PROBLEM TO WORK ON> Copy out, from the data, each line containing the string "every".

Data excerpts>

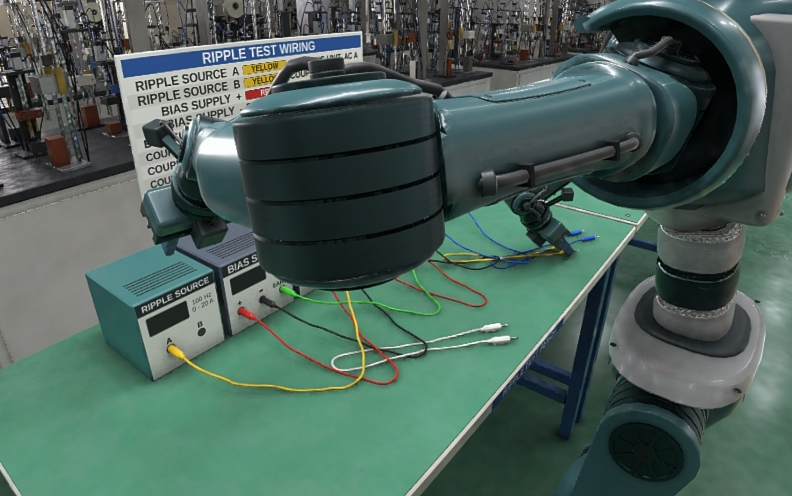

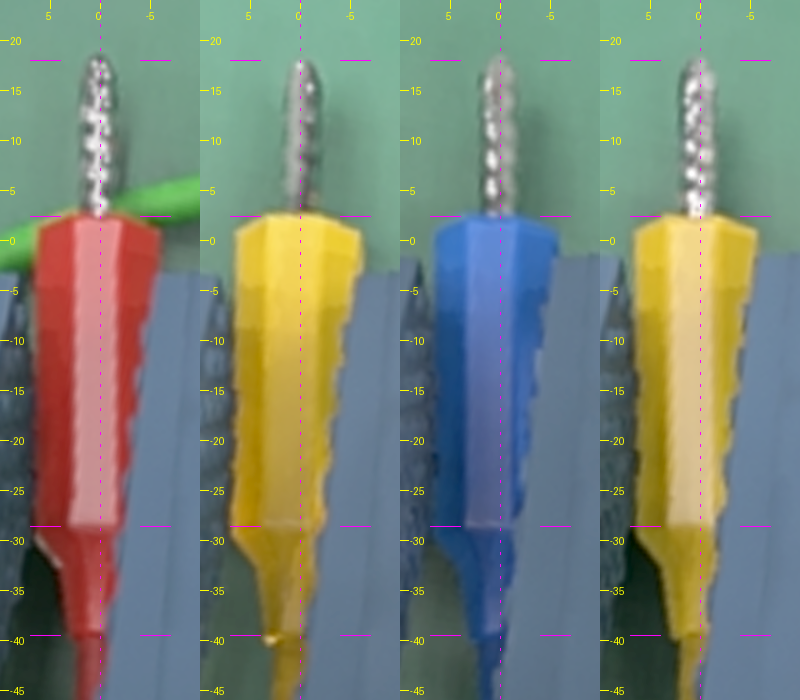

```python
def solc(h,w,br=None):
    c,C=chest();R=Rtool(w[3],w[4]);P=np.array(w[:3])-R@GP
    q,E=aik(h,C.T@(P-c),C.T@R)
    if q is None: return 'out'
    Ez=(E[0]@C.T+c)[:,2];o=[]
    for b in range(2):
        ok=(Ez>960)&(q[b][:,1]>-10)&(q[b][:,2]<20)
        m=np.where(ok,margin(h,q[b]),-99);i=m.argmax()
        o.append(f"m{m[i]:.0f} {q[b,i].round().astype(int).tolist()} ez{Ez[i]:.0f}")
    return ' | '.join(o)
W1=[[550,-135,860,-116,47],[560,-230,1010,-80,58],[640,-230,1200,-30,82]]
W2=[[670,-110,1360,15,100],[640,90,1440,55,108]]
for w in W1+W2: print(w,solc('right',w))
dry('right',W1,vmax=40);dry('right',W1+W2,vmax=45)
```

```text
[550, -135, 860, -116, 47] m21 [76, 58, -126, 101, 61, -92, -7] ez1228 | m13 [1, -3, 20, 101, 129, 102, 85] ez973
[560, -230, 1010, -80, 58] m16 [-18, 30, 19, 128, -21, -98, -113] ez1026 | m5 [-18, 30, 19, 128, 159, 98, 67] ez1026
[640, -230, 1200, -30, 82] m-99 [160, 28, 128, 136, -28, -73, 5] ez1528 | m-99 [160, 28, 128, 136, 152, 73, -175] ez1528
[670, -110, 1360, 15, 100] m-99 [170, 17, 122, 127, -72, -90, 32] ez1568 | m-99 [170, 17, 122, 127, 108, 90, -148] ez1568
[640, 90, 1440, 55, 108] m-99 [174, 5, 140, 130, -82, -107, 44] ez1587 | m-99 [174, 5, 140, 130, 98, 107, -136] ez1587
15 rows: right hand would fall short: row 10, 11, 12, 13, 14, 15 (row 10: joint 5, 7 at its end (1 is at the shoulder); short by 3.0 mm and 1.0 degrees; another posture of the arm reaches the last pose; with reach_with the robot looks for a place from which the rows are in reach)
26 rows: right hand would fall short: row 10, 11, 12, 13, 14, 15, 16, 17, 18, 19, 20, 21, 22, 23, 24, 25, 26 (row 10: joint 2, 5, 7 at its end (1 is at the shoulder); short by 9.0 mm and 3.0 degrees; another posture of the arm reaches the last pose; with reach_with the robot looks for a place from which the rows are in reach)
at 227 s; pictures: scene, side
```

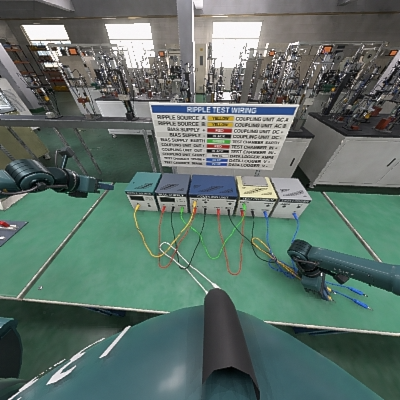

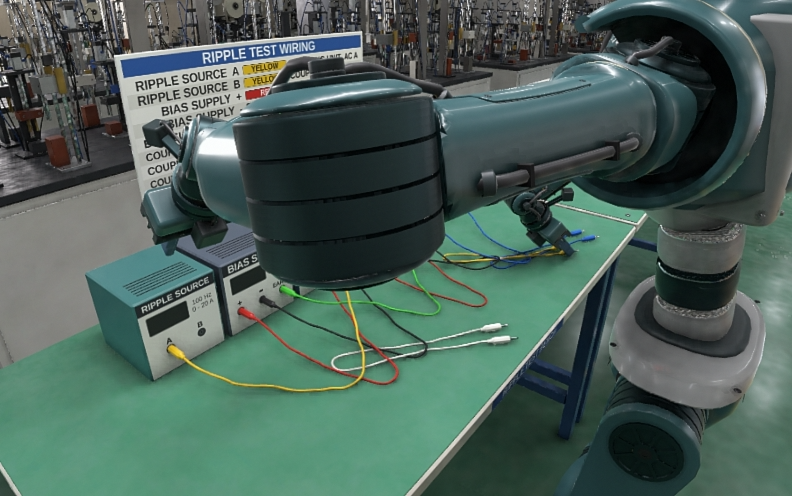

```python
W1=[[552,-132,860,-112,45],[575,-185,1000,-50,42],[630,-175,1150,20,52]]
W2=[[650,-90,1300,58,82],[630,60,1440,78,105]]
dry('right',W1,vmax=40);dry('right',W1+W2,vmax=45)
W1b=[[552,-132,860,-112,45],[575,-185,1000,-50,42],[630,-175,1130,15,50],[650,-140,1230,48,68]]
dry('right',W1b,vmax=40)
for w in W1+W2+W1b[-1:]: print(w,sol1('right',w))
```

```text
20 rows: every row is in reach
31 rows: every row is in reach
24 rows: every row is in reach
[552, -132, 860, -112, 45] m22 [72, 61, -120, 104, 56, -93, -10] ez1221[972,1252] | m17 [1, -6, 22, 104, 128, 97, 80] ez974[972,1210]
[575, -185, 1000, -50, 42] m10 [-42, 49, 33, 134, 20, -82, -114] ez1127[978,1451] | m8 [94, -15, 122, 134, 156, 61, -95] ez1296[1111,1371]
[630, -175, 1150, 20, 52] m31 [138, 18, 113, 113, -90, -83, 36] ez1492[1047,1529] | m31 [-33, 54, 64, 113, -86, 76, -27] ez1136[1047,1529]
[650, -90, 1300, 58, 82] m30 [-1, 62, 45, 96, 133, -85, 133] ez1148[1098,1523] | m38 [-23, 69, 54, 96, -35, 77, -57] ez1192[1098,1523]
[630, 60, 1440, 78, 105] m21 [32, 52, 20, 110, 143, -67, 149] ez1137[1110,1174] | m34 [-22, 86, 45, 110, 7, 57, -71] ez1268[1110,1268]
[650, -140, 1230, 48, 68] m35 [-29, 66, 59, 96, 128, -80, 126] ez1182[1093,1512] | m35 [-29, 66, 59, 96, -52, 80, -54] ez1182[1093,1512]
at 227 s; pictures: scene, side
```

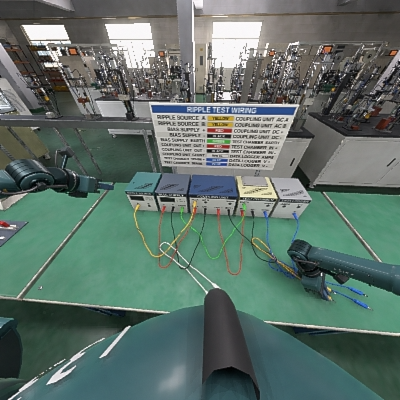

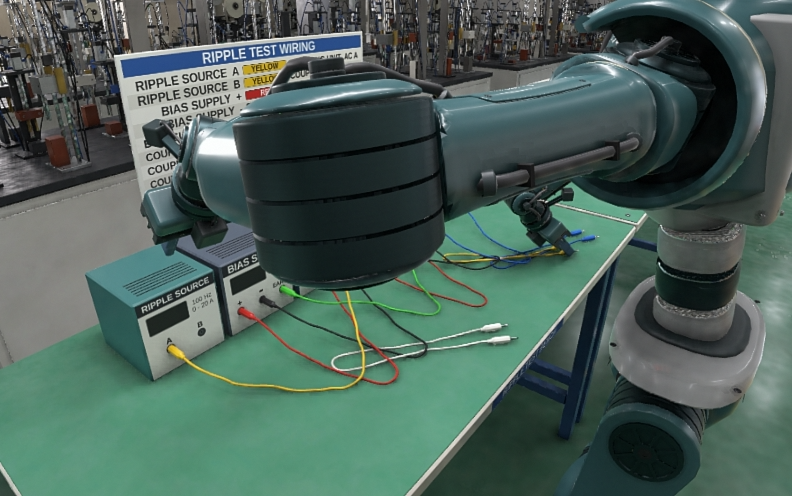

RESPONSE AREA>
20 rows: every row is in reach
31 rows: every row is in reach
24 rows: every row is in reach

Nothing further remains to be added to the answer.